1964/2015 Harmony-made Silvertone Hollowbody Electric Guitar




When you think of hollowbody electric guitars you mostly think about f-hole archtop guitars with a pickup added at the neck, right? Well -- here's the flattop equivalent! This came to me as a crack-free but beaten-up old all-solid birch Silvertone tailpiece acoustic (minus its tailpiece and toting dead tuners). I did the necessary repairs -- neck reset, fret level/dress, seam repairs (the braces were good to go) -- and then converted it into a hollowbody electric with the addition of a half-Tele-style bridge, new Kluson-style repro tuners, and a set of pickups. How about that? This is the kind of goofing around I do for off-hours fun.

It plays and sounds a lot like an archtop electric of the same general makeup but has a definite "difference" in the way it responds. Not surprisingly -- it responds a bit more like a flattop in the overtone sequences and has a feel more like a "Tele" on the left hand, though the "top mount" string tensioning and shorter 25 1/8" scale length means it's not as stiff as a Tele. It's a wonderfully interesting instrument to play and fills a niche for sure.


This guitar never had a glued-on bridge so it was perfect for bolt-mounting a Tele-style bridge. The four bolts travel through an oversize bridge plate (originaly equipment) and have good-sized washers to hold it nice and tight.

This guitar has an all-solid birch body (no cracks) with a poplar neck and dyed-maple fretboard. Typical Harmony from the time! The "binding" is all sprayed-on but the "cherry sunburst" is very cool, no?


Original plastic nut... and I've also left out ferrules for the tuners just like this guitar originally had.

This has a 1 11/16" nut width but a fairly hefty C-shaped neck profile. the board is flat and has brass frets and stenciled fret markers.

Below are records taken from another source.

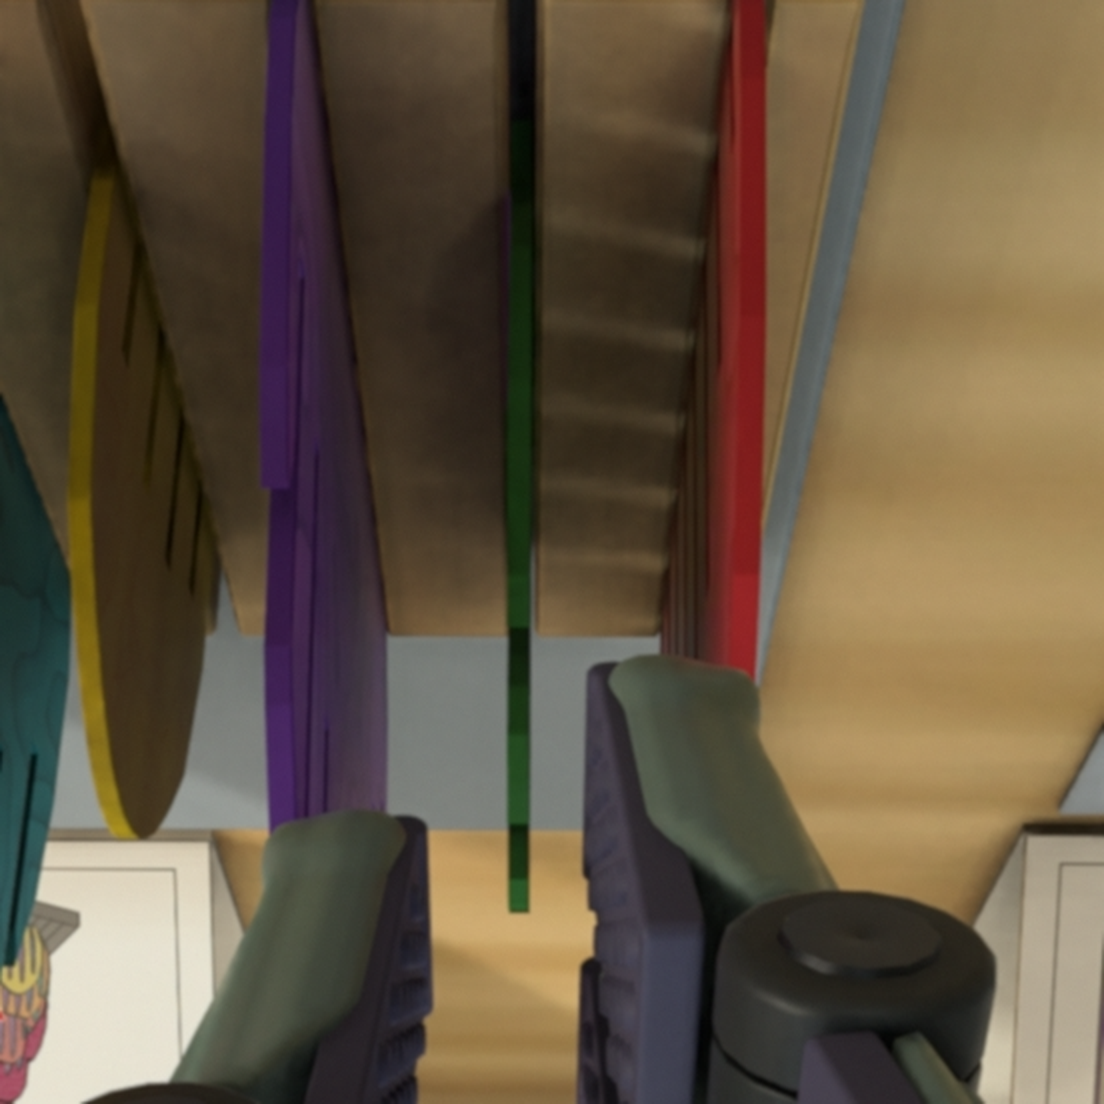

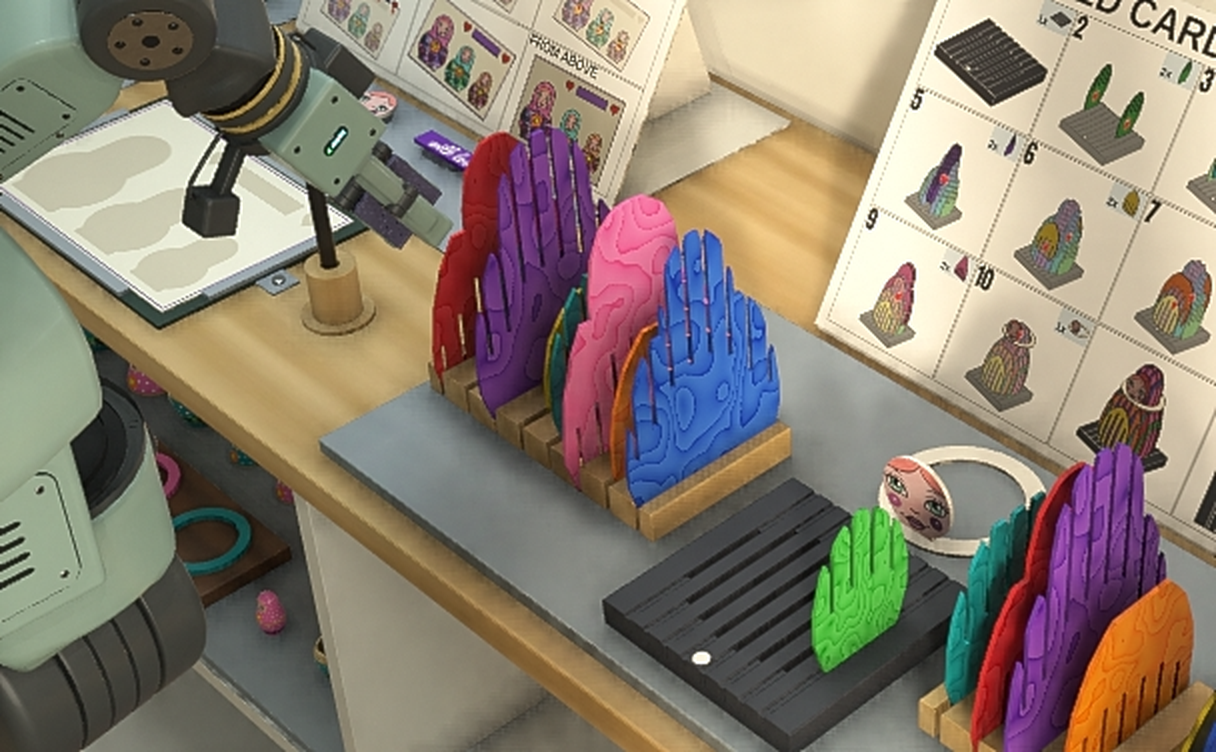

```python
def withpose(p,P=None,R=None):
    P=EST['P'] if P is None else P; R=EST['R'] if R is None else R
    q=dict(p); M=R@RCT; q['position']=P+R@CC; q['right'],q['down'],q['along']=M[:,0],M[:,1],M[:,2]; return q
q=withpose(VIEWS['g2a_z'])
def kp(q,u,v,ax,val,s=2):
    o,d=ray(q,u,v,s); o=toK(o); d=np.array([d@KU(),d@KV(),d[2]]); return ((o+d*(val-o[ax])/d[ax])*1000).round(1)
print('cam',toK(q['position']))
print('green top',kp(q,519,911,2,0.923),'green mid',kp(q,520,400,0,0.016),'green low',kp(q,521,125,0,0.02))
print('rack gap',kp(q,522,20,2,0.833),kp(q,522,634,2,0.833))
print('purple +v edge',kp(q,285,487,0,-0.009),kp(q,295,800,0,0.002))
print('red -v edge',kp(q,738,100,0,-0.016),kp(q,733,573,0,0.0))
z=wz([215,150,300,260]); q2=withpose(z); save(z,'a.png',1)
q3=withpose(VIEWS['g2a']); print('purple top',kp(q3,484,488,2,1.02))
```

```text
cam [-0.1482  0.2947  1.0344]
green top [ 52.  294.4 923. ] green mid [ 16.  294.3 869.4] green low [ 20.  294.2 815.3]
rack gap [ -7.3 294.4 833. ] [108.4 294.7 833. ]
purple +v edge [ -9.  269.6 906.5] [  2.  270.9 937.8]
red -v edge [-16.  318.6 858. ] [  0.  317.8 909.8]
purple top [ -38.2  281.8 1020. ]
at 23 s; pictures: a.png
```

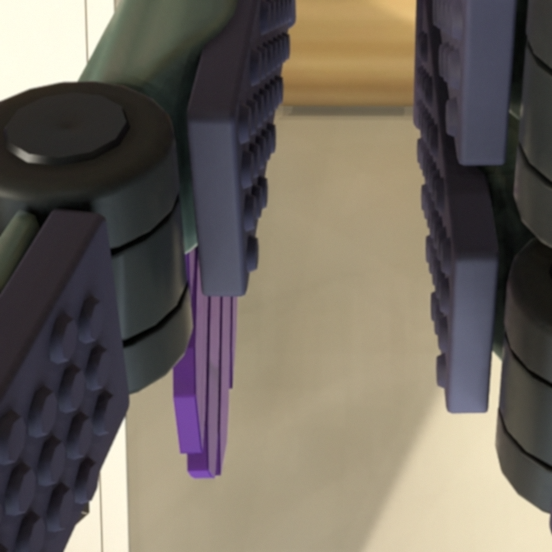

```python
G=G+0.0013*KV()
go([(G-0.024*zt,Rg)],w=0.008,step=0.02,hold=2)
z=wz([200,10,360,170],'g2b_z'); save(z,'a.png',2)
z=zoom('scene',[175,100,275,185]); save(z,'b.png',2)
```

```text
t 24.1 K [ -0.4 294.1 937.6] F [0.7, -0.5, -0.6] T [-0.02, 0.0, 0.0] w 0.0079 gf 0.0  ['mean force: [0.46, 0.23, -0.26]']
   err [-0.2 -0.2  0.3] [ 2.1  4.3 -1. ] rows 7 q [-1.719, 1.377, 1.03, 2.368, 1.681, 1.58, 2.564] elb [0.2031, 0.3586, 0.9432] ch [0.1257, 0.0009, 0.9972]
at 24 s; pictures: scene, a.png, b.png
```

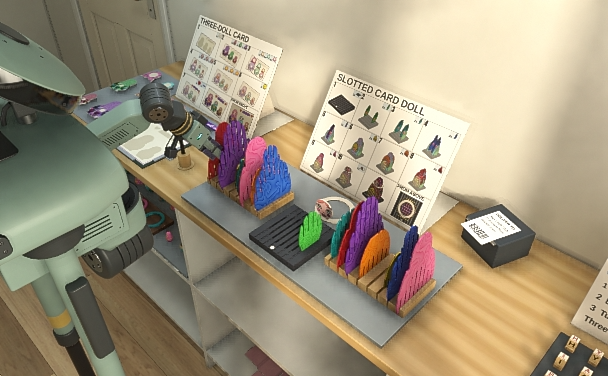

The only "control" is a 3-way switch (heavy duty). The neck pickup is a Danelectro-style lipstick pickup (GFS-sourced, 6k output) which gives a nice "vintage acoustic soundhole pickup" sound when strummed but sounds decidedly lovely for slide and fingerpicking work, too. If you "chop chord" it you can get a faithful single-coil jazz tone, too.

When set in the middle there's a delicious mids-rich jazz/hollowbody tonality going on because...


...the "bridge" or "center" pickup is an Epi (modern) mini-humbucker. The poles don't quite match the string spacing but I've finagled it to have even response. I have it set so that you get a gain boost in the "bridge" position for snarly lead work.

The bridge itself is a Wilkinson brass-saddle (intonated) half-Tele unit. I love these things. Strings are 46w-10 balanced D'Addario strings (EXL110BT set) and I think that tension will keep this nice and stable for the long-run.

Note also filled tiny holes on the top from a screw-mounted original pickguard (now gone). The "light color" next to the "ashtray" is just a reflection and, yes, this is all mounted on-center.



The body is a full 000-size unit.


These Korean-made Kluson-style repros are my favorite "standard issue" tuner. They... work!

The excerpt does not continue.